If nothing else, I now knew how much I loved my people and loved being with them. It only took a global crisis to confirm what years of preaching had been trying to show me. Anthem, take it from this still reforming need people. Not just your blood family, or those you choose, but the church family God has given you. More now than ever.


These two major reflections are a part of a series of reflections that I intend to share during our next preaching series. For the lenten season, as we take a break from Genesis, we will start a topical series entitled: "The Pastor's Confessional". This series is not intended to be self-serving, self-promoting, or self-depreciating. It is intended to show you, through 20-years of preaching experience, how God changes people and continues to change people....even me.
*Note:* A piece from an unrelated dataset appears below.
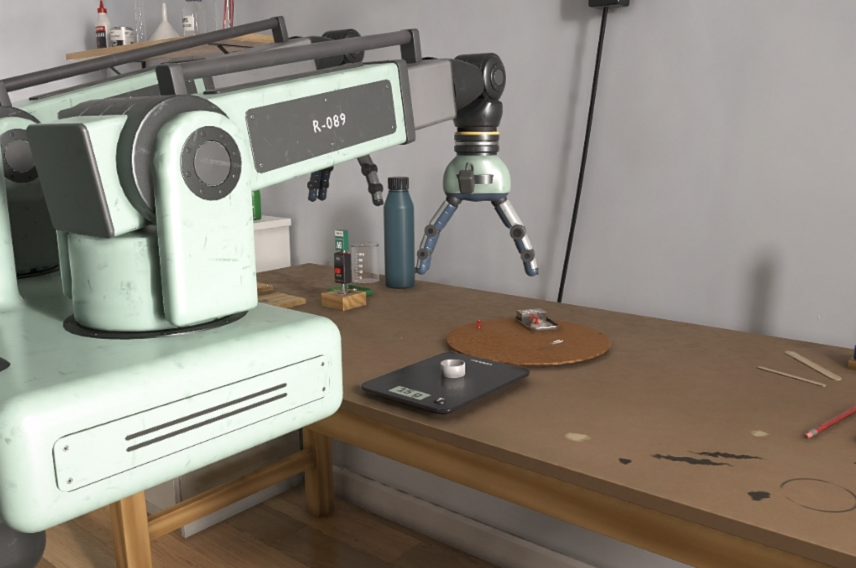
The focus and glory will belong to God alone, for he alone is responsible for this good work through hard every hard season of my life. Together, I hope we are encouraged, edified, and emboldened to good works because of our good God, just as I have been. Happy anthemversary/birthday to me, for the Lord has made me glad.

"For you, O LORD, have made me glad by your work; at the works of your hands I sing for joy." -Psalm 92:4

The Pastor's Confessional starts Sunday, March 7th at Anthem Church.



Daniel Jones - February 4th, 2021 at 9:22pm

Thank you

Maria Garcia - February 7th, 2021 at 4:11pm

Wow very inspiring. Happy Anniversary/Birthday!